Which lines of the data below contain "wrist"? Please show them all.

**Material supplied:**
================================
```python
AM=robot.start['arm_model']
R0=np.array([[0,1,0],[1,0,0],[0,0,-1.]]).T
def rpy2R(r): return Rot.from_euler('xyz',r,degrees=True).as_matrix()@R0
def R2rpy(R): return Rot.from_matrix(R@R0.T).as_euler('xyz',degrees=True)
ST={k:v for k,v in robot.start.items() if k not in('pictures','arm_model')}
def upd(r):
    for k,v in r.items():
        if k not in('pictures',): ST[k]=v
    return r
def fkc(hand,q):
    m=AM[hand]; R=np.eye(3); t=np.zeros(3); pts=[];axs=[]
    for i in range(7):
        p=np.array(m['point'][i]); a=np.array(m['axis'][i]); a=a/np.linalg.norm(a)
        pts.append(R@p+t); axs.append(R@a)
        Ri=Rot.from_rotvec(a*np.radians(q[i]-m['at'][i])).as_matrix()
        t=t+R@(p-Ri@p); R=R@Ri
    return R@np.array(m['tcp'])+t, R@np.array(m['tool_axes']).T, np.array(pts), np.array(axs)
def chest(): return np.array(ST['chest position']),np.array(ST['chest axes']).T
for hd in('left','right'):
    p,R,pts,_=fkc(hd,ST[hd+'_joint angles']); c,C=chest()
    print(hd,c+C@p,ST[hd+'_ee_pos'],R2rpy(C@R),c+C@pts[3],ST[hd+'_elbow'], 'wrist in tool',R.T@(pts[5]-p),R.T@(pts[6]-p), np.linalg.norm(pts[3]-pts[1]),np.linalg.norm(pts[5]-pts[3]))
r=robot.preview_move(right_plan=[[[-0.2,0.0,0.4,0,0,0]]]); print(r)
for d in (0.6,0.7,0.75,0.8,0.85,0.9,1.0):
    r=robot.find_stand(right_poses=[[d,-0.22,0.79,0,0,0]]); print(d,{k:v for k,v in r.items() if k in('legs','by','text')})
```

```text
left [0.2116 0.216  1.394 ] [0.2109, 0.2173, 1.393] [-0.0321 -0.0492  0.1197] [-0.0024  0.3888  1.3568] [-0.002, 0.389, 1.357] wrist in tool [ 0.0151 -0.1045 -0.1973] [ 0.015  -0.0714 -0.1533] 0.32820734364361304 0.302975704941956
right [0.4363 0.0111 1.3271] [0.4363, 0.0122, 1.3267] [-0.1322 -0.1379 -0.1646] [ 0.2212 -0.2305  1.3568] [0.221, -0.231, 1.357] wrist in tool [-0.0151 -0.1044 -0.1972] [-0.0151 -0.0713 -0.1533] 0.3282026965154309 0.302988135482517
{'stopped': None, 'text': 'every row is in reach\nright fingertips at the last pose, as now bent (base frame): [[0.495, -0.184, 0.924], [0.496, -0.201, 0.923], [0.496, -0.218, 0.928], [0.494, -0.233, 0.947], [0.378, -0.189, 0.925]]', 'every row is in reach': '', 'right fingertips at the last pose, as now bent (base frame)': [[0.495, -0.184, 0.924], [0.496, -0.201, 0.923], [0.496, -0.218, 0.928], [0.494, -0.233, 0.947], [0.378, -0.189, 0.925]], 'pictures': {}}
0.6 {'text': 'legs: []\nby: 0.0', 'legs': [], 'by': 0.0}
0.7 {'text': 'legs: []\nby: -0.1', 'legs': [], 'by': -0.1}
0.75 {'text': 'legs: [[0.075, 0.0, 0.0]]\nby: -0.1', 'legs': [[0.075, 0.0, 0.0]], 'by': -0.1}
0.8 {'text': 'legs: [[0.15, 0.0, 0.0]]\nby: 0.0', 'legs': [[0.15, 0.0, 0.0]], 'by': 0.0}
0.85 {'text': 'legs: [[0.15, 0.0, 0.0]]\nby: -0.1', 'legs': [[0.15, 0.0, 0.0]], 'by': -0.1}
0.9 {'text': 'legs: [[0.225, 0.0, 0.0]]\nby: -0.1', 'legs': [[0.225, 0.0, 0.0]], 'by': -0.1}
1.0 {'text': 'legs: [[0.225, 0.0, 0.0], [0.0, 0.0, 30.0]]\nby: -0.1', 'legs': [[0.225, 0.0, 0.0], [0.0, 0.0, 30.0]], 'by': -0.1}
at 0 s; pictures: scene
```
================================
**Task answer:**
    print(hd,c+C@p,ST[hd+'_ee_pos'],R2rpy(C@R),c+C@pts[3],ST[hd+'_elbow'], 'wrist in tool',R.T@(pts[5]-p),R.T@(pts[6]-p), np.linalg.norm(pts[3]-pts[1]),np.linalg.norm(pts[5]-pts[3]))
left [0.2116 0.216  1.394 ] [0.2109, 0.2173, 1.393] [-0.0321 -0.0492  0.1197] [-0.0024  0.3888  1.3568] [-0.002, 0.389, 1.357] wrist in tool [ 0.0151 -0.1045 -0.1973] [ 0.015  -0.0714 -0.1533] 0.32820734364361304 0.302975704941956
right [0.4363 0.0111 1.3271] [0.4363, 0.0122, 1.3267] [-0.1322 -0.1379 -0.1646] [ 0.2212 -0.2305  1.3568] [0.221, -0.231, 1.357] wrist in tool [-0.0151 -0.1044 -0.1972] [-0.0151 -0.0713 -0.1533] 0.3282026965154309 0.302988135482517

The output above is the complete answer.